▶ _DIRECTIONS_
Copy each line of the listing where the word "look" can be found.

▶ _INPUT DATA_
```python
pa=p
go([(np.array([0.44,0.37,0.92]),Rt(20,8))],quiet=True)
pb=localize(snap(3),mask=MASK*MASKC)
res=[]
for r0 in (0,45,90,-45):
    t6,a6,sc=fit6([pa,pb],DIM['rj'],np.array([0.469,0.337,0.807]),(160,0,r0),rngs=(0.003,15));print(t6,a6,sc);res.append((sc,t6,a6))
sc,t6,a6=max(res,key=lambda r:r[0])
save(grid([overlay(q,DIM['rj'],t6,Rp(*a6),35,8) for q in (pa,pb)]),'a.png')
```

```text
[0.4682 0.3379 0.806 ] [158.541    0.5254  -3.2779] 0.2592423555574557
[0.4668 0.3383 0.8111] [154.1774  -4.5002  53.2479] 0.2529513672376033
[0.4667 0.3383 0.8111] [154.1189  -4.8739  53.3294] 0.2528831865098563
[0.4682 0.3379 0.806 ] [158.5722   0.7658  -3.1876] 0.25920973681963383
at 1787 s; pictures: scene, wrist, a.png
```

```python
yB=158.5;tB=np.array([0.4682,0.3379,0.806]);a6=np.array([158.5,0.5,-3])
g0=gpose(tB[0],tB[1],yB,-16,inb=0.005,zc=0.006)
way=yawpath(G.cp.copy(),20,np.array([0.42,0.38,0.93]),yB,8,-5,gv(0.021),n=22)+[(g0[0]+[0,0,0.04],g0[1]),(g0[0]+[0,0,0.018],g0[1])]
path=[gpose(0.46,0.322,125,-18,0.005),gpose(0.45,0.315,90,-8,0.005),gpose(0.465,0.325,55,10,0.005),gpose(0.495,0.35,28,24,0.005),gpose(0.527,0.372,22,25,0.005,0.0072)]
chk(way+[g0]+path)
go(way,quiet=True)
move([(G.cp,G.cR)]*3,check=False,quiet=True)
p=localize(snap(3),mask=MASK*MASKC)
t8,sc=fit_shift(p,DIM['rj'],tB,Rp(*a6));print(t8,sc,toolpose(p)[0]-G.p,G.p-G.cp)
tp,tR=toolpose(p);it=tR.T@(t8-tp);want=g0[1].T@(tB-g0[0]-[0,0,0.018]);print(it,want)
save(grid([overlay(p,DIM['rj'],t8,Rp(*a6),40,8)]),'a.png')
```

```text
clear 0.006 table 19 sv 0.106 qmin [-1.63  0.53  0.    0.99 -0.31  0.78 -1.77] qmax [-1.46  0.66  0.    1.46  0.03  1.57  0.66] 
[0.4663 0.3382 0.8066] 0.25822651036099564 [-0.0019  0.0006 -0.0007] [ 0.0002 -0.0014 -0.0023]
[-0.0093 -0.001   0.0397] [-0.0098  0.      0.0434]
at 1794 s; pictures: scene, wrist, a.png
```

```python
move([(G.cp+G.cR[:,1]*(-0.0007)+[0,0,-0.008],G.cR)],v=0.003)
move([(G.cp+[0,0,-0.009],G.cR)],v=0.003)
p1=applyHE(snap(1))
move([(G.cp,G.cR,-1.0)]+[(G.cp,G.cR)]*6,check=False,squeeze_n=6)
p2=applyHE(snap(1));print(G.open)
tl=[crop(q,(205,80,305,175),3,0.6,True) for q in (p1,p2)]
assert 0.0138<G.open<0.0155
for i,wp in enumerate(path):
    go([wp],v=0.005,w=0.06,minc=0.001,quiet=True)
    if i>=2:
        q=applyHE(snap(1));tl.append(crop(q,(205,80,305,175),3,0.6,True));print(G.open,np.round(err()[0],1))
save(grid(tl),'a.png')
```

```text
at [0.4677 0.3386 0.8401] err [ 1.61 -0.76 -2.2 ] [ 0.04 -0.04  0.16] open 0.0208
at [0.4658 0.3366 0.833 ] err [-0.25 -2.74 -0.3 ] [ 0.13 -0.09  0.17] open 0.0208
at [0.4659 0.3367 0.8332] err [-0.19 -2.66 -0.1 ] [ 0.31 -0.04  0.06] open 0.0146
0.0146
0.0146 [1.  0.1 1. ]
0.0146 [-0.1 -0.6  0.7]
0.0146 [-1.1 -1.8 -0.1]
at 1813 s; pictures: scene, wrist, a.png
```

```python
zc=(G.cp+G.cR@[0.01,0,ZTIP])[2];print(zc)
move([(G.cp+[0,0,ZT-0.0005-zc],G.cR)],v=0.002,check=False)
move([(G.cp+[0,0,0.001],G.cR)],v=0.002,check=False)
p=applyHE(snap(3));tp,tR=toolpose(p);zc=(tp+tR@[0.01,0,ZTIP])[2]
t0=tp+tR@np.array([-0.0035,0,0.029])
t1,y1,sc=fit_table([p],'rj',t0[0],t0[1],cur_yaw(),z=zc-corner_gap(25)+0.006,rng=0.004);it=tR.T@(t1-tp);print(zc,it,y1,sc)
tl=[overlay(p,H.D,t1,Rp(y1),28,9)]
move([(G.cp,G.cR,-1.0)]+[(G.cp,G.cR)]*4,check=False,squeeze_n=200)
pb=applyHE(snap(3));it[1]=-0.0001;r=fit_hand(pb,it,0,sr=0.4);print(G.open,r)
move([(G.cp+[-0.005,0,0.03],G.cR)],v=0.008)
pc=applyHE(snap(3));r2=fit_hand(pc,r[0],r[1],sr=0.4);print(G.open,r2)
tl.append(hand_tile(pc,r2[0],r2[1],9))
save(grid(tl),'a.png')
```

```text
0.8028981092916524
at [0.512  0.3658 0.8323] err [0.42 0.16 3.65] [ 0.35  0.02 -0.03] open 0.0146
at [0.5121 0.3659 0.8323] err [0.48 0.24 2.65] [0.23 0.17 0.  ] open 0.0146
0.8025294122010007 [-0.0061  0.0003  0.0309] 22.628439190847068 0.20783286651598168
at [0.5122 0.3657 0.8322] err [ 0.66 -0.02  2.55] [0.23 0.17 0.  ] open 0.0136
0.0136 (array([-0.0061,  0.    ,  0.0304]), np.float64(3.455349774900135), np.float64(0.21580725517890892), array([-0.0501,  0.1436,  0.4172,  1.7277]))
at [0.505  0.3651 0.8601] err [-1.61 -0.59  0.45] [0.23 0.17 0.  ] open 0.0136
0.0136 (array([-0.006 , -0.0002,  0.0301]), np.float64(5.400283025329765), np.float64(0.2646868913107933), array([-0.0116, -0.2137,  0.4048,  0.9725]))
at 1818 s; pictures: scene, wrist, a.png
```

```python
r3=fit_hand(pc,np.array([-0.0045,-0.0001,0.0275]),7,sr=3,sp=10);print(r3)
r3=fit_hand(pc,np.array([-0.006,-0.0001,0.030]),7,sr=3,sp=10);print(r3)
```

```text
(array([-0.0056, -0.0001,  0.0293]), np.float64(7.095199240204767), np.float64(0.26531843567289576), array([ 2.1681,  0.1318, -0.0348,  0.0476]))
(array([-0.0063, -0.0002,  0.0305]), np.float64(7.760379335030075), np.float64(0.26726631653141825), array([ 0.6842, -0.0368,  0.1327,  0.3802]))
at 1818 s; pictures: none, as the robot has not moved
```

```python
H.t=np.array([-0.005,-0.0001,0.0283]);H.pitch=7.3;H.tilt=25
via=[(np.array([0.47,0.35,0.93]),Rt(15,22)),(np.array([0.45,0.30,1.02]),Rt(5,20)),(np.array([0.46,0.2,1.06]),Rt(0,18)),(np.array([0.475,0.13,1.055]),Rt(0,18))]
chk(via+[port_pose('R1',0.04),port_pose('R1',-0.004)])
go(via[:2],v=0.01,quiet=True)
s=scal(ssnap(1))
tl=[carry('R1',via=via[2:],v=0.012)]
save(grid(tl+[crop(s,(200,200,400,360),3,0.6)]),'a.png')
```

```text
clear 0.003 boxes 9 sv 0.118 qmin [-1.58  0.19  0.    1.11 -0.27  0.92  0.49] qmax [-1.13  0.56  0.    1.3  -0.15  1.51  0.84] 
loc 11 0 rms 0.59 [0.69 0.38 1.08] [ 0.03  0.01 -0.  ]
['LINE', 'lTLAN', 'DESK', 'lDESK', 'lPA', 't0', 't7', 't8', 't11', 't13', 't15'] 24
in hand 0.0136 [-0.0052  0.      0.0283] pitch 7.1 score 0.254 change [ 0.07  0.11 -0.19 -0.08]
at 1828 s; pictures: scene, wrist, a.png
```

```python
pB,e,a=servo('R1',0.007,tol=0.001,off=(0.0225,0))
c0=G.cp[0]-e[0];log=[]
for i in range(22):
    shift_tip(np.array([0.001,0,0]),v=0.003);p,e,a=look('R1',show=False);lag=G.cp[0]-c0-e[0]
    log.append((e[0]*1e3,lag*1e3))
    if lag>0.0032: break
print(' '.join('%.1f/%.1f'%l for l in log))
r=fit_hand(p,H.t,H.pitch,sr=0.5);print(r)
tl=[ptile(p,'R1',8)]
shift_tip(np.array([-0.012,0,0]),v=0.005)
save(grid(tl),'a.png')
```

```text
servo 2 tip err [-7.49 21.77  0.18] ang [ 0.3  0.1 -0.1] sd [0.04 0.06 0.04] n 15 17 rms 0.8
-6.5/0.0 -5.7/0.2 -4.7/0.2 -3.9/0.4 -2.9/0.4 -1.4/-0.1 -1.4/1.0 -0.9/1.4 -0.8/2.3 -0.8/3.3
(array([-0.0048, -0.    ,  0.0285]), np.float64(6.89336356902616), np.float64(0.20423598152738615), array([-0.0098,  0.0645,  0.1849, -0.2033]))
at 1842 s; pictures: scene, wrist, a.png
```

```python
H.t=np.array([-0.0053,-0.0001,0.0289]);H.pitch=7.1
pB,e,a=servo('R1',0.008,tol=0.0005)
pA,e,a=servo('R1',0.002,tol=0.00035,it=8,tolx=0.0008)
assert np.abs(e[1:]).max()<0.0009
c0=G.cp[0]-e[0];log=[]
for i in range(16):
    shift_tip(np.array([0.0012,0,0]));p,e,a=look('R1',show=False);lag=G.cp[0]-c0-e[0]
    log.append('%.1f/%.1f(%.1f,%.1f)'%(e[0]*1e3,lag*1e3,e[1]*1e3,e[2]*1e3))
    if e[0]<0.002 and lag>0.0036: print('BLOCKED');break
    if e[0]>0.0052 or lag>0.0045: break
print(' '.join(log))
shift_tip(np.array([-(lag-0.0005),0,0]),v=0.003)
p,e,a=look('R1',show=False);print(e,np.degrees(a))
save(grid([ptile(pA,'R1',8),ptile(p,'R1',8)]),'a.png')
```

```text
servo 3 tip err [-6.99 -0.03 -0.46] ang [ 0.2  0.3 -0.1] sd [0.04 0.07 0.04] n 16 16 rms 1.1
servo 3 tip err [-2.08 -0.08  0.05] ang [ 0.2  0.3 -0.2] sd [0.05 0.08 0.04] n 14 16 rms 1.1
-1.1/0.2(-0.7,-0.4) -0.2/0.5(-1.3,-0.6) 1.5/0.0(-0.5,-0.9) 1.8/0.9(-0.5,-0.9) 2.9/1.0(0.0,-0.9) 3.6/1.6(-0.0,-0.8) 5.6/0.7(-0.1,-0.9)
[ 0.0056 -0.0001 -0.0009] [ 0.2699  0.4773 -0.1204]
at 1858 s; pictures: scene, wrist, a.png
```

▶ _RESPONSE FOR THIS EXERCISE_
    shift_tip(np.array([0.001,0,0]),v=0.003);p,e,a=look('R1',show=False);lag=G.cp[0]-c0-e[0]
    shift_tip(np.array([0.0012,0,0]));p,e,a=look('R1',show=False);lag=G.cp[0]-c0-e[0]
p,e,a=look('R1',show=False);print(e,np.degrees(a))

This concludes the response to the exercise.